Along with other providers, NPI is also developing internet access and communication, although it is impossible to prove whether this is in direct response to stakeholder requirements or simply a general increase in the use of technology to improve customer service. Similarly, Clerical Medical has developed a web-based administration platform, the Lamda system, to facilitate communication with clients.

Legal & General’s Andy Agar is positive about the future of GPPs. He says the market will “continue to thrive” despite lower charges, (L&G has a GPP with a charging structure identical to stakeholder), but admits that “there’s not much they [providers] can do within the charging structure to make the products more attractive.” He therefore sees service as a key issue, both face-to-face customer service and self-service (web-based access), although he says take-up has been relatively slow for online applications.

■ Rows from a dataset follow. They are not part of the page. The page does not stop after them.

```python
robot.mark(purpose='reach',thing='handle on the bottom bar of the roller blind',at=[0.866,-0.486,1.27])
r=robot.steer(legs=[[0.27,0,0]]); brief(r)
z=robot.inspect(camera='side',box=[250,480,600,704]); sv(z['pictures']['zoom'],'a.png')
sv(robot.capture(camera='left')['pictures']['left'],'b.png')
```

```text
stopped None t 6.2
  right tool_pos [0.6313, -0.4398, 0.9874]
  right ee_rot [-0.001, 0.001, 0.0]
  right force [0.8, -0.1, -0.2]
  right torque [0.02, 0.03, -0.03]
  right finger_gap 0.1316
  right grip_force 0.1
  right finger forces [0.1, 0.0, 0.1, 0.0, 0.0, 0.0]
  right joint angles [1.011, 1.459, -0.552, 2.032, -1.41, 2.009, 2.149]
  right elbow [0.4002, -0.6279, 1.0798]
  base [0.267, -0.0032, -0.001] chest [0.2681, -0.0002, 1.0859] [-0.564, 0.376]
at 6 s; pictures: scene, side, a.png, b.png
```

Improved internet access was identified as essential by a majority of the respondents, but its development must go hand in hand with improved human contact service. Norwich Union noted increased call-centre support, and Royal & SunAlliance, AXA Sun Life, NPI and Scottish Life are commited to keeping service promises to avoid losing customers to competitors.

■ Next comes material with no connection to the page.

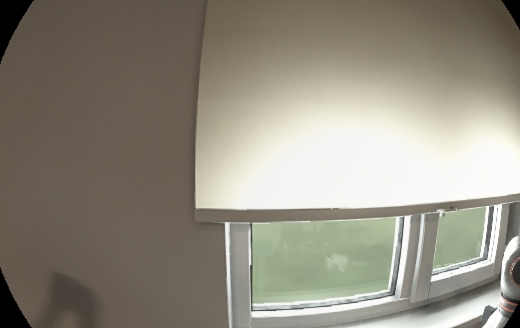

Other key issues include ensuring that providers have sufficiently sophisticated facilities to cope with the rush of applications for new GPP schemes in the run-in to the October stakeholder deadline, and encouraging both employees and employers to contribute to the schemes.

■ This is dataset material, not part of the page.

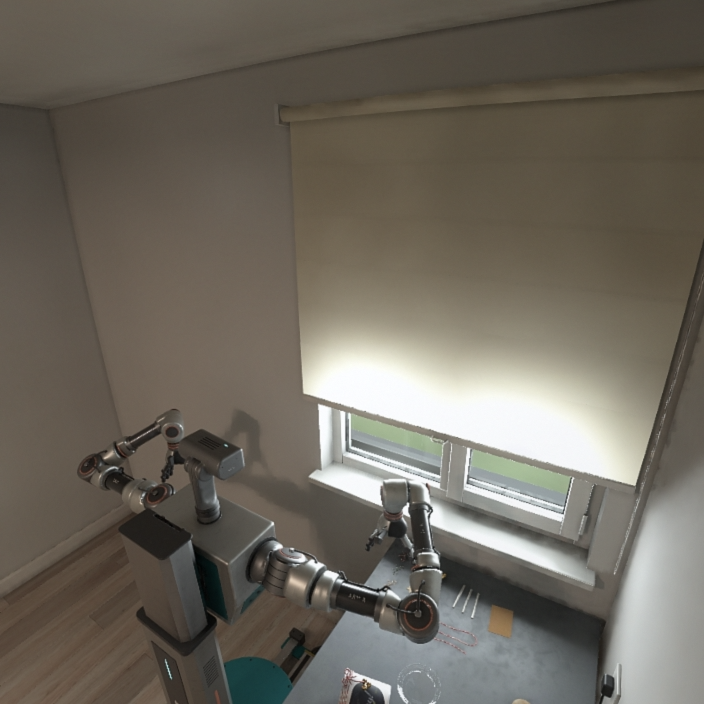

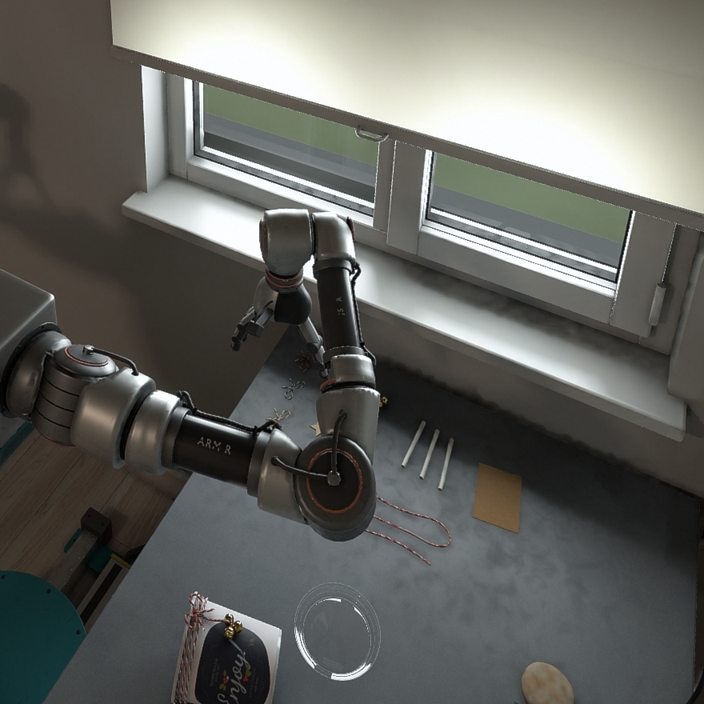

Just as some employers will require a simple, blanket approach for a large company, others may demand the choice, flexibility and advice that stakeholder simply cannot provide within the stipulated charges. Those who are providing both stakeholder and other GPPs are ensuring that any higher charges are justified by a quality product, and those who choose not to offer stakeholder are concentrating on specific areas of expertise: advice, good personal contact, and choice and flexibility of investment. And whether the employer chooses the fast food or a la carte option, they expect a friendly and efficient service.

The future looks quite healthy for pensions, whatever is on the menu.